U.P.A.’s two most famous films have been Brotherhood Of Man (against racism) and Hell Bent For Election, a pro-Roosevelt campaign document—1944—sponsored along with Brotherhood by the United Automobile Worker, both of which gotLife spreads. And there have been others as good and better like Flat Hatting, one of a long and continuing series for the Navy’s Flight Safety Division; Swab Your Choppers, for the same arm’s Bureau of Medicine and Surgery—a film of particular interest for its graphic simplification and stretches of non-animated action illusion. All of these films have been made for special, though not necessarily negligibly-sized audiences, but for one reason or another have by-passed the regular theatres. Last year, Columbia Pictures gave U.P.A. a five-year contract for sixty one-reel cartoons. The first of these, continuing an established Columbia series (“the Fox and Crow” series), were released in September and Dceember of last year. There have been two more delivered this year (with production tempo accelerating).
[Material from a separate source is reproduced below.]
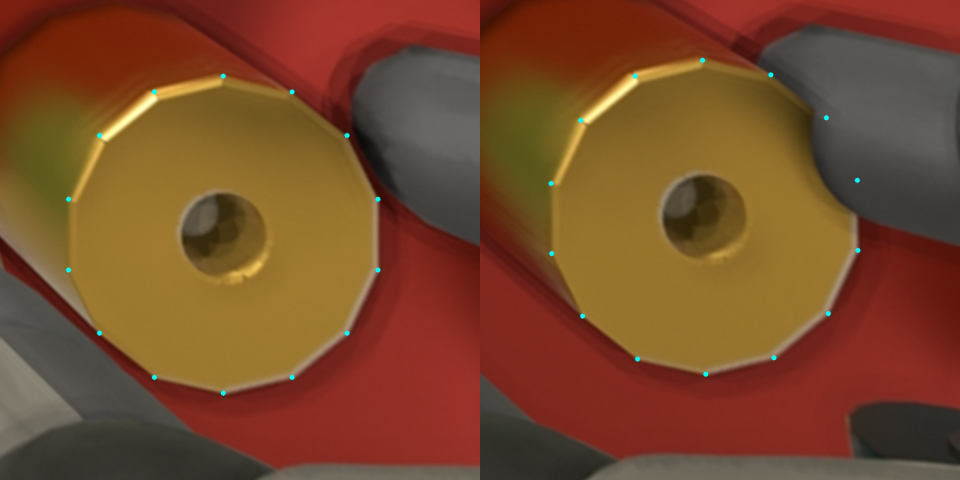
The new series’ title, which will continue hereafter, is “Jolly Frolics”. The four cartoons available so far carry titles Robin Hoodlum, The Magic Fluke, The Ragtime Bear and Punchy de Lion.[sic]
The quality characterising the first three (I have not seen Punchy de Lion) is abundance. In a cartoon series where normally all is uniform, their individuality of plan and overall idea, non-repeating dramatis personae, and personal graphic styles, are unheard-of extravagances. Robin Hoodlum’s Gilbertian libretto is too intricate almost for comprehension in one viewing, with all the sight and sound distractions; without impeding movement a valid sound-speech effect is gotten in the dialogue take-off of British stage (film also?) accent excesses. In The Magic Fluke an unaccustomed pointing up of background is in the detail and colour richness (an antique gold) given tiers of baroque galleries up which, in one camera effect, we go endlessly climbing. The Ragtime Bear—the best so far—corrects Hoodlum’s diffuseness, is funnier than Magic Fluke. It has all kinds of style: drawing reminiscent of Flat Hatting’s—touchstone on graphics; a spareness in the music score to give in-the-room impact to the delightful sheerness of the unaccompanied banjo. Its introduction of human characters, notably the short-tempered, always almost catastrophically near-sighted Mr. Magoo—of human characters, that is, not grotesque-ified or single-traited only, like Popeye—will bear watching.
HAROLD LEONARD


Unfortunately, Magoo’s shorts devolved into becoming dependent on the old man mistaking something for something else because of miserably poor vision. The one-shot cartoons wrapped uncharming characters and uninteresting stories in graphic styles that were becoming increasingly familiar, thanks to TV commercials by a host of studios. When Disney released Flowers and Trees in 1932, people cared about animated short films. By the time UPA’s The Jaywalker (1956) rolled around, the movie shorts business had been pretty much killed by television. The studio’s rise and fall had been pretty quick.